Survival Analysis

(Goeman, J.J., 2010. L(1) penalized estimation in the cox proportional hazards model. Biometrical Journal. Biometrische Zeitschrift, 52(1), 70-84.; R Development Core Team, 2009. R: A Language and Environment for Statistical Computing, Vienna, Austria. Available at: http://www.R-project.org.)

The Survival (SURV) module contains two functions for the analysis of censored survival data. The first is a basic comparison of the survival curves of two groups of samples. Sample data loaded into MeV is compared using the R package survival and the degree to which the curves differ is reported, along with a p-value.

The second feature of the module is the creation of a cox proportional hazards model based on the loaded gene expression data, using survival time as the reporting value. The R packaged penalized is used to build the model and to select the most informative genes. The L1-norm of the expression vector is used as a shrinkage parameter; users can select the lambda value. The module performs cross-validation of the model after it is built and reports a log likelihood as an indicator of model utility.

Running the module

Censored survival data

No matter which of the analysis options you choose, you will need to select the sample annotation types that hold the survival data. There are two fields: survival time should point to a set of sample annotation that contains a floating-point number representing a time to event. The Censored field should point to a sample annotation field containing flags that indicate whether a given datapoint is censored or not. MeV can recognize several censoring flag types, including "Yes" or "No", "Censored/Uncensored", or 1/0. Values of "Yes", "Censored" or "1" indicate that the datapoint should be treated as a censored event, whereas "No", "Uncensored" and "0" are treated as valid, observed events.

After opening the SURV initialization dialog, select the type of analysis you want to run. Your options are:

  1. Kaplan-Meier Plot: Choose this option if you have already selected groups of samples that are of interest to you. This option will compare the survival time of the two groups and calculate a p-value indicating whether the difference is significant.
  2. Cox Proportional Hazard Model: Choose this option if you are interested in identifying genes that appear to have predictive value relative to survival time.
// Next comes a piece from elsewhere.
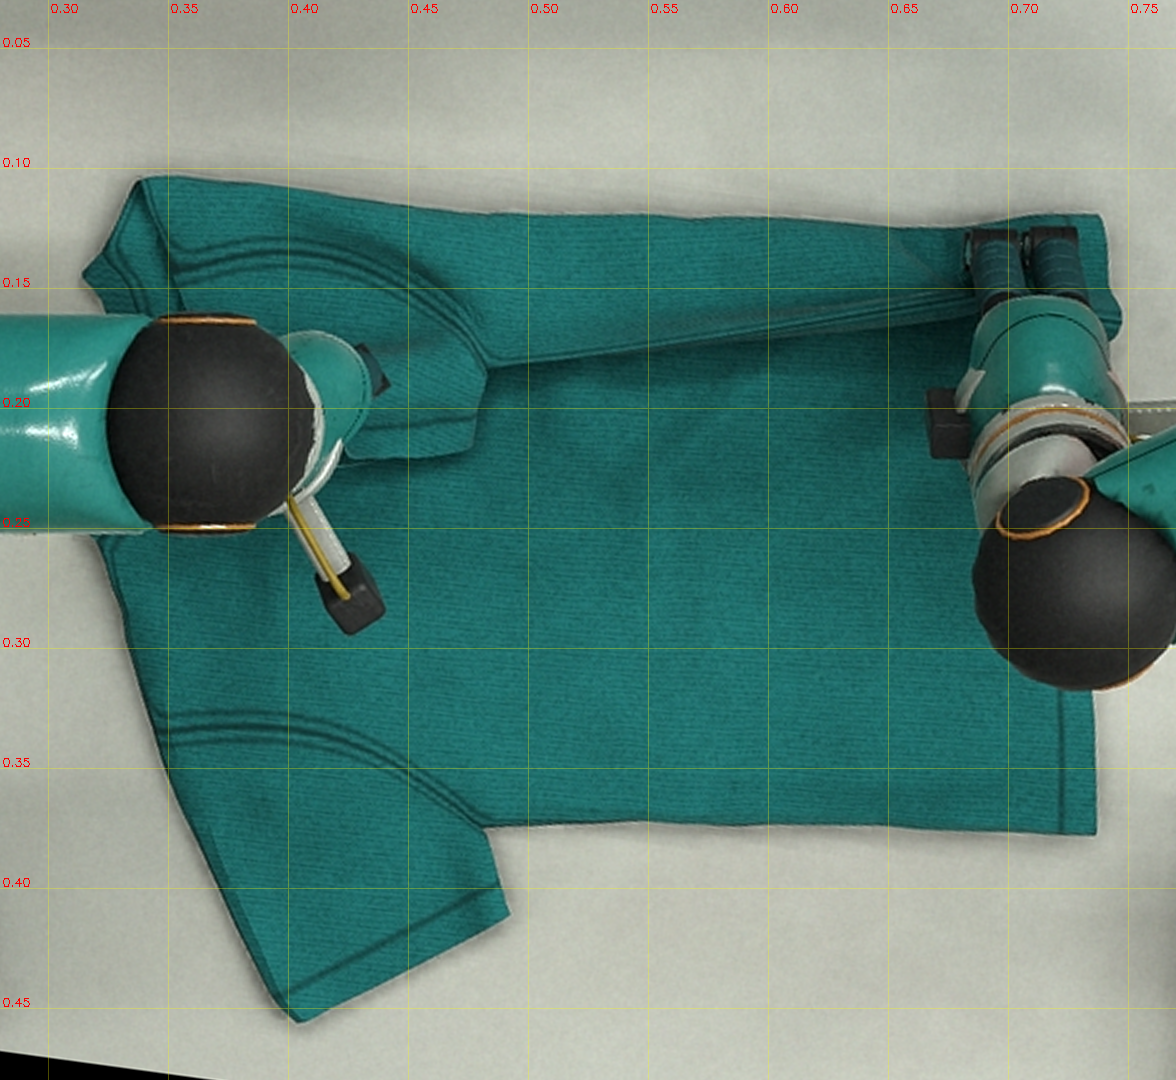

After choosing the analysis type, click the Continue button to generate a cluster selection panel. This panel is different depending on which analysis type you have chosen.

For the Kaplan-Meier plot

A sample cluster selection panel will be generated. Select which samples belong in which groups and click ok to compare the survival profiles.
Use the cluster selection panel if you have previously made clusters and wish to run your analysis based on those clusters.
Use the drop-down boxes to choose which clusters’ samples are to be assigned to which time-points. For clusters you are not using, leave “unassigned”. The same condition and time-point requirements exist for this method, but the cluster selector makes for easier and more organized sample assignment.

For the Cox Proportional Hazard Model

A gene cluster selection panel with be generated. You can choose to select a group of genes to build the model with (faster) or choose to build the model based on all of the genes in the currently-loaded dataset (slow).
The Cox model will be build using an L1 Norm (lasso) penalty. Select the value of lambda to be used for this penalty. Higher values will result in faster-calculated models with fewer coefficients.
The SURV module outputs standard viewers and tables for MeV’s statistics analyses. It also creates survival curves for the selected sample groups.